La pandémie anti-mondialisation

La pandémie de coronavirus a le potentiel d’exacerber cette tendance. Larry Brilliant, l’un des plus grands épidémiologistes du monde, a observé que les pandémies « recréent les frontières des pays. » En d’autres termes, elles menacent l’ouverture des frontières et le commerce mondial et conduisent les nations à se replier sur elles-mêmes.

Un développement particulièrement dangereux a été la volonté des gouvernements d’invoquer des pouvoirs d’urgence afin de réserver des équipements médicaux essentiels à l’usage national – comme l’utilisation par le président Donald Trump de la loi sur la production de défense – notamment parce que cela peut être auto-destructeur. Ainsi, en empêchant le commerce, par exemple, des composants de ventilateurs, la chaîne d’approvisionnement internationale est brisée, ce qui rend tous les pays plus mal en point en réduisant le nombre de machines qui peuvent être construites à l’échelle mondiale.

La question est de savoir dans quelle mesure les partenaires commerciaux seront prêts à pardonner et à oublier une fois la pandémie terminée.

La pandémie a déjà vu une montée en puissance de la rhétorique anti-chinoise aux États-Unis, quelques mois seulement après que les relations aient commencé à se réchauffer à nouveau entre les pays.

En attendant, elle a réveillé les tensions dans l’Union européenne, les autorités du marché unique ayant eu du mal à formuler une réponse satisfaisante à l’urgence médicale et aux dommages économiques que le virus a causés sur tout le continent – même les partisans acharnés de l’union en Italie ont des doutes.

A travers le monde, des frontières autrefois librement ouvertes ont été scellées. Si les restrictions sont maintenues, la migration ne peut que souffrir, et avec elle, le flux des compétences et des connaissances nécessaires.

La crise a également mis en lumière l’importance croissante de la technologie dans le commerce mondial. Les gouvernements ne manqueront pas d’adopter une approche encore plus propriétaire du secteur, en mettant potentiellement des limites plus importantes sur les technologies qui peuvent être importées et exportées et sur l’activité transfrontalière des entreprises. Les déboires de Huawei aux États-Unis pourraient n’être qu’un avant-goût de la façon dont la guerre froide pourrait encore devenir dans la technologie mondiale.

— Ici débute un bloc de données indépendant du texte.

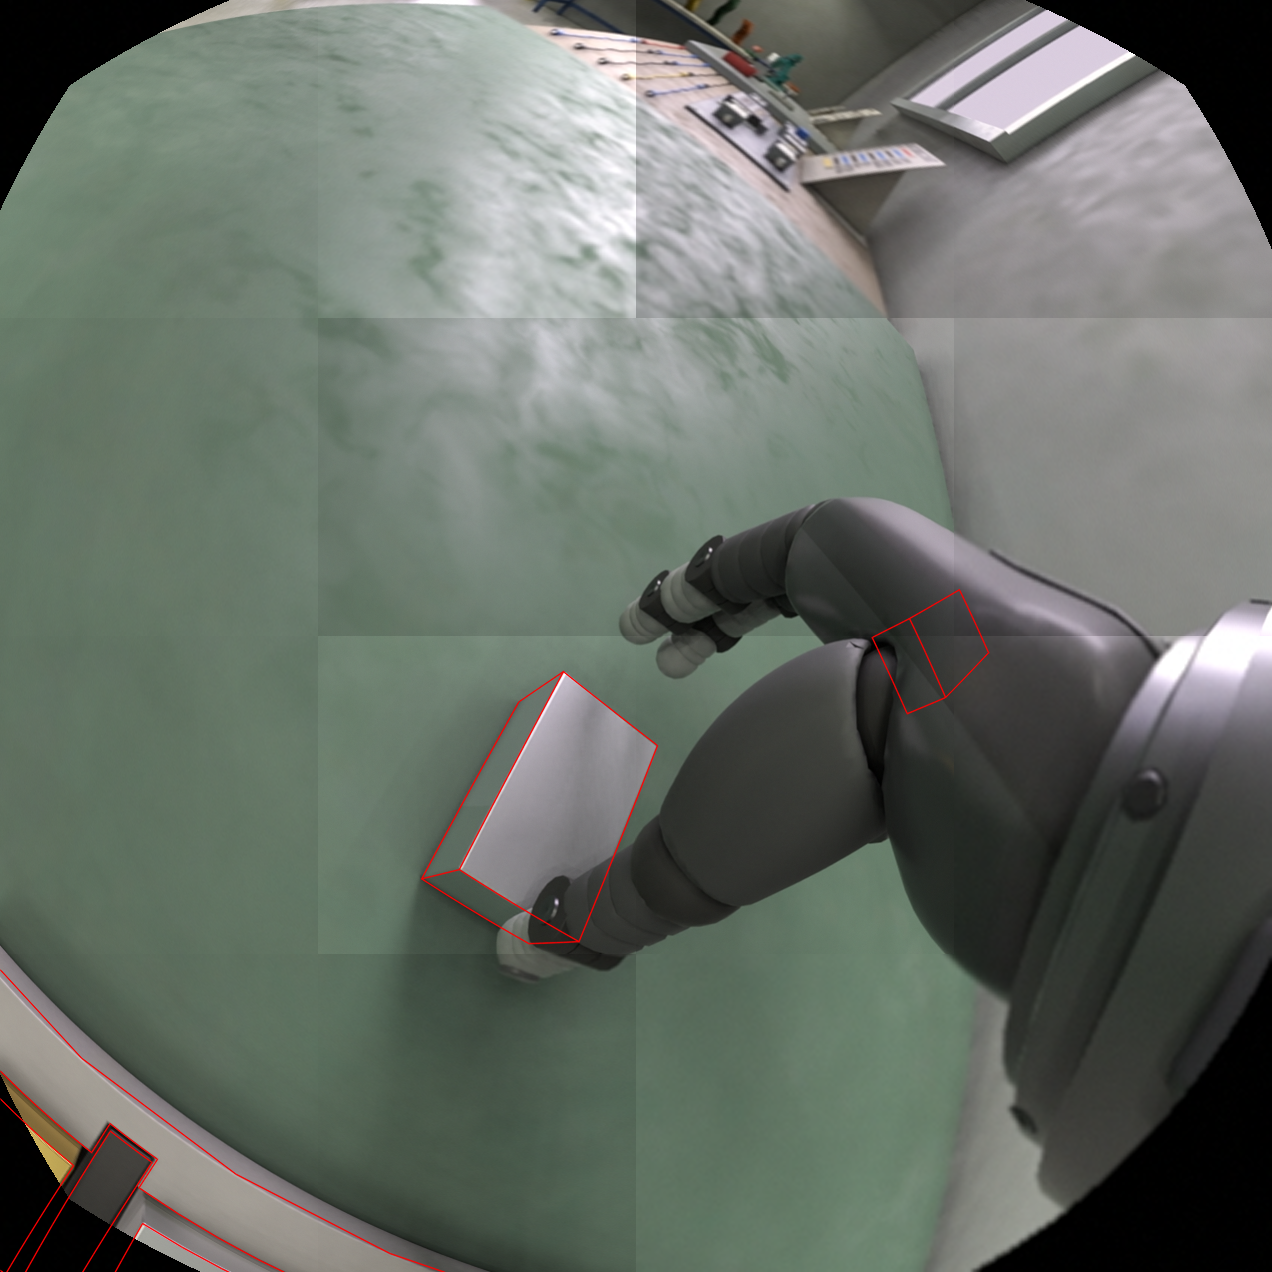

Et puis il y a la question des chaînes d’approvisionnement internationales. Au cours des dernières décennies, les fabricants en sont venus à faire confiance et à dépendre de leurs réseaux transfrontaliers de fournisseurs pour maximiser l’efficacité. Les fabricants ont pris pour acquis la livraison juste à temps pour minimiser la nécessité de conserver des stocks inutiles. Ils devront peut-être repenser cette approche. Les chaînes d’approvisionnement deviendront plus localisées et fragmentées, avec une plus grande redondance intégrée.

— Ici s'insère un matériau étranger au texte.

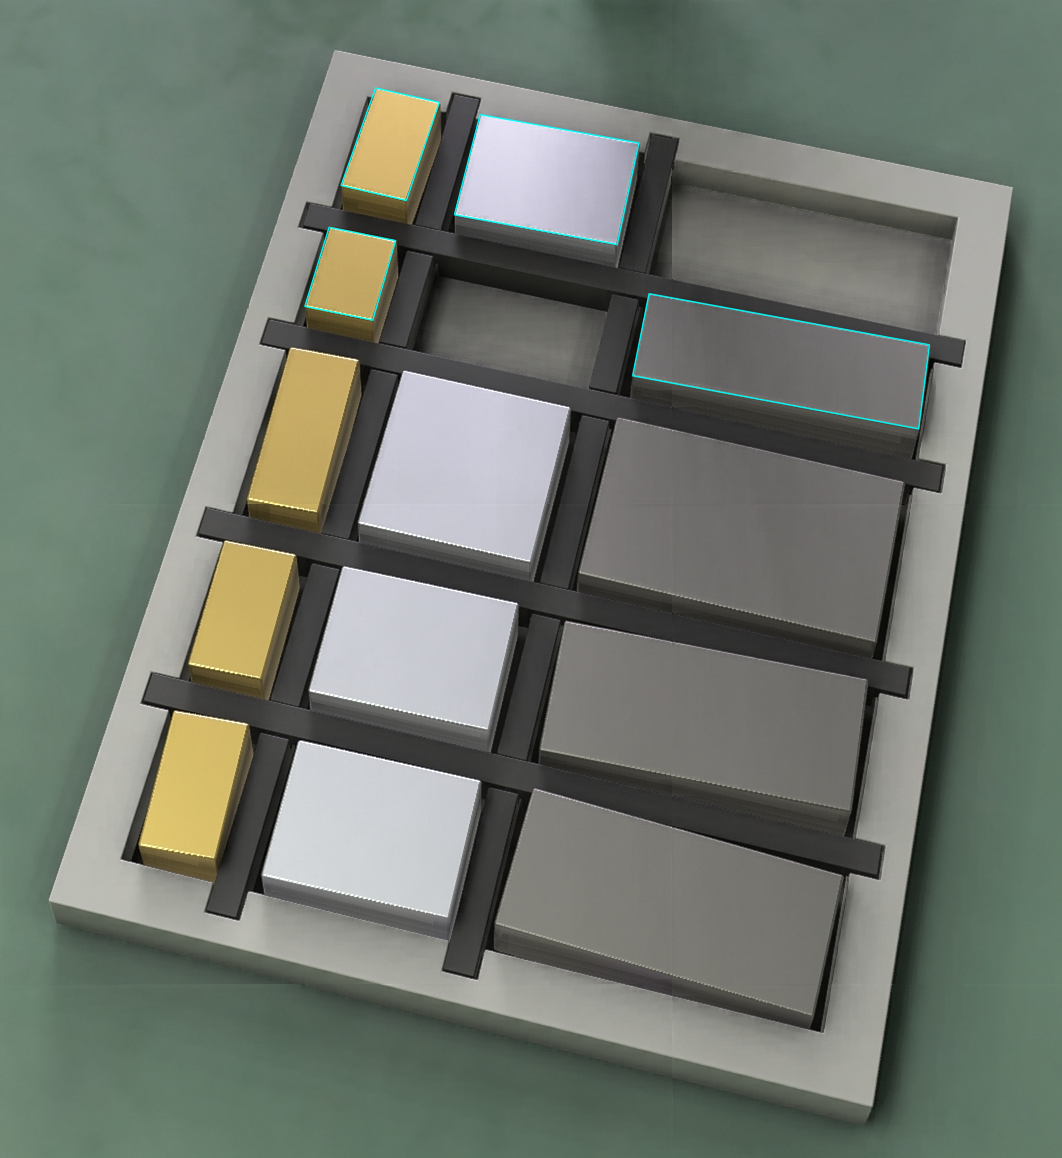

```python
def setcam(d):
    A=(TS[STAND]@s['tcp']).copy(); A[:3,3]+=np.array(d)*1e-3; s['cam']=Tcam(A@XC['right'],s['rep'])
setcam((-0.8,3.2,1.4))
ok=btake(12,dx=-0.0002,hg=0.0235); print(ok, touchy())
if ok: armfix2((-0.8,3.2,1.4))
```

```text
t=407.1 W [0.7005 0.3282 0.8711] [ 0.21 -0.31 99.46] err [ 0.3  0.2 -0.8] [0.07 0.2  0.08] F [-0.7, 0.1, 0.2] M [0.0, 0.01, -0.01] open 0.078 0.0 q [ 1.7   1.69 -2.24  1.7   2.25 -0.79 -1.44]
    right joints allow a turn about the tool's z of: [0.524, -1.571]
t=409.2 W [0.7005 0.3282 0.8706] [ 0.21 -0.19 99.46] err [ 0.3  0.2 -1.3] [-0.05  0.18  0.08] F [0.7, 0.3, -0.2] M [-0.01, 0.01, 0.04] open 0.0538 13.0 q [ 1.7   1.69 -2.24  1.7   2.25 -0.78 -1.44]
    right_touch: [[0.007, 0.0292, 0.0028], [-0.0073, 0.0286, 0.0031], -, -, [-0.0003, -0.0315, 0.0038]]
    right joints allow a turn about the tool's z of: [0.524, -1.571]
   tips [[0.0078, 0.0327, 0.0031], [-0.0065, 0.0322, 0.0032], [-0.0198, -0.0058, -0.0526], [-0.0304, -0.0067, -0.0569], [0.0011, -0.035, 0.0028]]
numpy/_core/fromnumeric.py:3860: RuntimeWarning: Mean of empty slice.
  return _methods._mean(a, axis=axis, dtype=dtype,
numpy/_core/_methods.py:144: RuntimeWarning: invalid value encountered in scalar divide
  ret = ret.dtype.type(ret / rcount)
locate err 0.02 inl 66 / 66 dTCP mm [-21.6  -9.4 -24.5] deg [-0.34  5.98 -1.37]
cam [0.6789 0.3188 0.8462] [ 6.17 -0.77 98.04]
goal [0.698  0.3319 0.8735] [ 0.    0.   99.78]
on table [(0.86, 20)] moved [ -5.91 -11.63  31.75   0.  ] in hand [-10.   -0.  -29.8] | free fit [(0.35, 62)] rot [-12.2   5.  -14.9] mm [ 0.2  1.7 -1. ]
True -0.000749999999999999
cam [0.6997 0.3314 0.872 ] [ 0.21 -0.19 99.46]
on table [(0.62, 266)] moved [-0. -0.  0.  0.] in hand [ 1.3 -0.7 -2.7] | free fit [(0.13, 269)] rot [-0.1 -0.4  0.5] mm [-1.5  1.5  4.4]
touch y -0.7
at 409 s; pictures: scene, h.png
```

Et il n’y a pas que les fabricants, il y a aussi le gouvernement. Par exemple, le service national de santé du Royaume-Uni a également été poussé vers les marges d’efficacité les plus étroites, de sorte qu’avant la pandémie, il fonctionnait constamment à 95 % de sa capacité, contre 85 % il y a un peu plus d’une décennie. Tout gouvernement tirant les leçons de la pandémie chercherait presque certainement à constituer un tampon plus important à l’avenir. Mais la création d’une capacité excédentaire dans une partie aussi importante de l’économie ne peut qu’être un frein à la productivité du pays, et donc à son taux de croissance potentiel. Dans le même temps, les pays seront désireux de faire monter en puissance leurs entreprises nationales de fournitures médicales et pharmaceutiques.

La pandémie a frappé les finances publiques de toutes parts. Les dépenses fiscales ont grimpé en flèche pour soutenir les particuliers et les entreprises, tandis que les recettes ont plongé avec l’effondrement de l’activité économique. Lorsque les conditions se normaliseront, les gouvernements chercheront à récupérer une partie de ce terrain fiscal.

Certains de ces correctifs à la façon dont l’économie mondiale est gérée sont nécessaires. Des tampons doivent être intégrés dans les chaînes d’approvisionnement et les services essentiels. Mais il ne faut pas laisser le populisme tuer le commerce, l’un des plus grands moteurs du progrès humain.